Sono nato a Penne, il nostro paese di antiche origini alle pendici del Gran Sasso, alle cinque della sera del 1° marzo 1939, nella casa dei nonni paterni in via Santa Marina 1. I miei genitori sono Vincenzo Di Bernardo e Angela Leopardi. Mio padre faceva il falegname. Da lui, non ho avuto mai una carezza o uno schiaffo. Quando morì, lo vidi disteso su un tavolo di marmo. Lo guardai ma non versai una lacrima. Mia madre, invece, è stata presente in ogni istante della mia vita. Se io oggi sono quello che sono, lo devo a lei. Le mie zie mi raccontavano del loro matrimonio, celebrato senza il consenso dei genitori di mia madre. Per questo, mio padre fece otto giorni di carcere. Anche mio nonno, il barone Cesare Leopardi, era stato diseredato dal padre poiché aveva voluto sposare una donna del popolo senza il suo consenso. Dei primi anni della mia vita, ricordo la zia Palmina che mi insegnava le tabelline dei numeri e la notte del 24 gennaio 1944, quando le truppe alleate vennero a bombardare il paese. Mia madre mi avvolse in una coperta e mi portò fuori porta San Francesco, in una casa diroccata sotto la neve nell’estremo tentativo di salvarmi la vita.
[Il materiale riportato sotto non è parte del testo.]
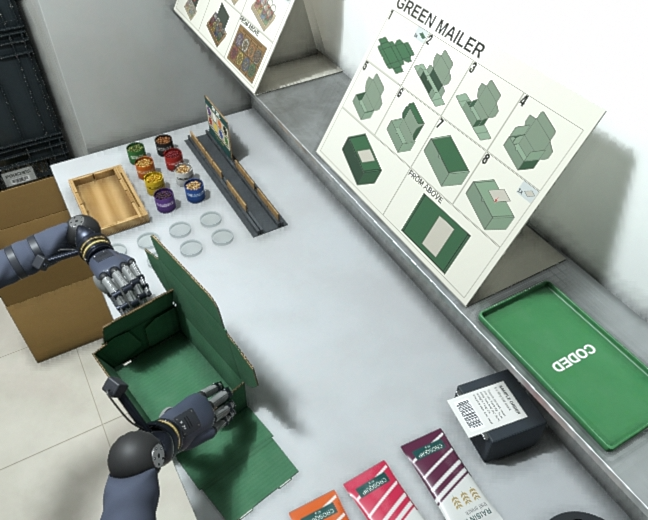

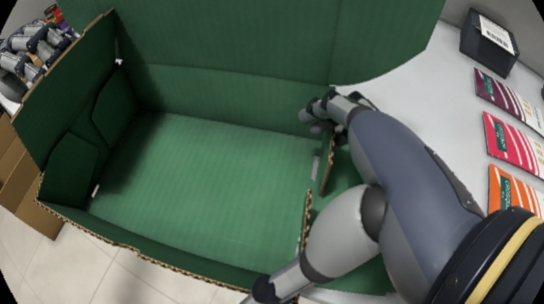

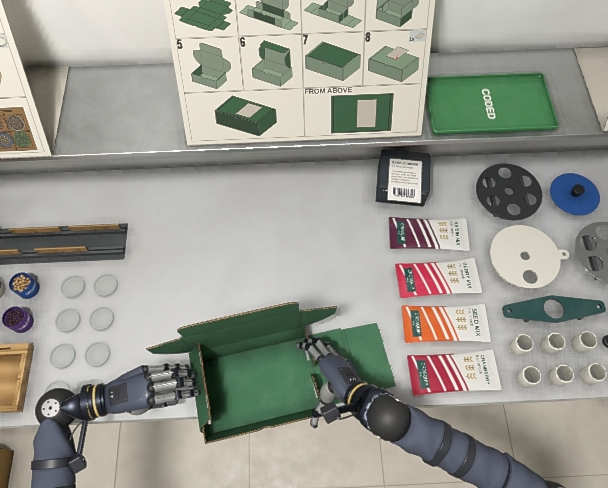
 Con la casa in parte distrutta, ci rifugiammo a Montebello di Bertona dove ci accolse una famiglia di contadini. Ricordo quel luogo poiché in esso scoprii il sesso. Avevo cinque anni. Fu un’esperienza che ha inciso profondamente sulla mia vita poiché mi ha consentito di vedere la donna senza quell’aurea di mistero che la circonda. Ho un fratello, Luciano, che vive a Bologna. Abbiamo entrambi superato gli 80 anni e non abbiamo mai avuto alcun contrasto. Forse perché siamo totalmente diversi. Mio padre morì nel 1950. Avevo 11 anni ed ero già entrato nella pubertà. Vedevo il mondo che mi girava intorno e cercavo di afferrarne alcuni aspetti. Ma volevo sapere chi fossi e che cosa avrei fatto nella vita. Quegli anni dell’adolescenza, che coincidevano con le Scuole medie, mi videro come una foglia che cade sospinto dal vento, senza un’identità e un fine da perseguire. I voti dati ai compiti di latino (allora si studiava il latino nelle Medie) non superavano il 3.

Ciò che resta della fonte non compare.